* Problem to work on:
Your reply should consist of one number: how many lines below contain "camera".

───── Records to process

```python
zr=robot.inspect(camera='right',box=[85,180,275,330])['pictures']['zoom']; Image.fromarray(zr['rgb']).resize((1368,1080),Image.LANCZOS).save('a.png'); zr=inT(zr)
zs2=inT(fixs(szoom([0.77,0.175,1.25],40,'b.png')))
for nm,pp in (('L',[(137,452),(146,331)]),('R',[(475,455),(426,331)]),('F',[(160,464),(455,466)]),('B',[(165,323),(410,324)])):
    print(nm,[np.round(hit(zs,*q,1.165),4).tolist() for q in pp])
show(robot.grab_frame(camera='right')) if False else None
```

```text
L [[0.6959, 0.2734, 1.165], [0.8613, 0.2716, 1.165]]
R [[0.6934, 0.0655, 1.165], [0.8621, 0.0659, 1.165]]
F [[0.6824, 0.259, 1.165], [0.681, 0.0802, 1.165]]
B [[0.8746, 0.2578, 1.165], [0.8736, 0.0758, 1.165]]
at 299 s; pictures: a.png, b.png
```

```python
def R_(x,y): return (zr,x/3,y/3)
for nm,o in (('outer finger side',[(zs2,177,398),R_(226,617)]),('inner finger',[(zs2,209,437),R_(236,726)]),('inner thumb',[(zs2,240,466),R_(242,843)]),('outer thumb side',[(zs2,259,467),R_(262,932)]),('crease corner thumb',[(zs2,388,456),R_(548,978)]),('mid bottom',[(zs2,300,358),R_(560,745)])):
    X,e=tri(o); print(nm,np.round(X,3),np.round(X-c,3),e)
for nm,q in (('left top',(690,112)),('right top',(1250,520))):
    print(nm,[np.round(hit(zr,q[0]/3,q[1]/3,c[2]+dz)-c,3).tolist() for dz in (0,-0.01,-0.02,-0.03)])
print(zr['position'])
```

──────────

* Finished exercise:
2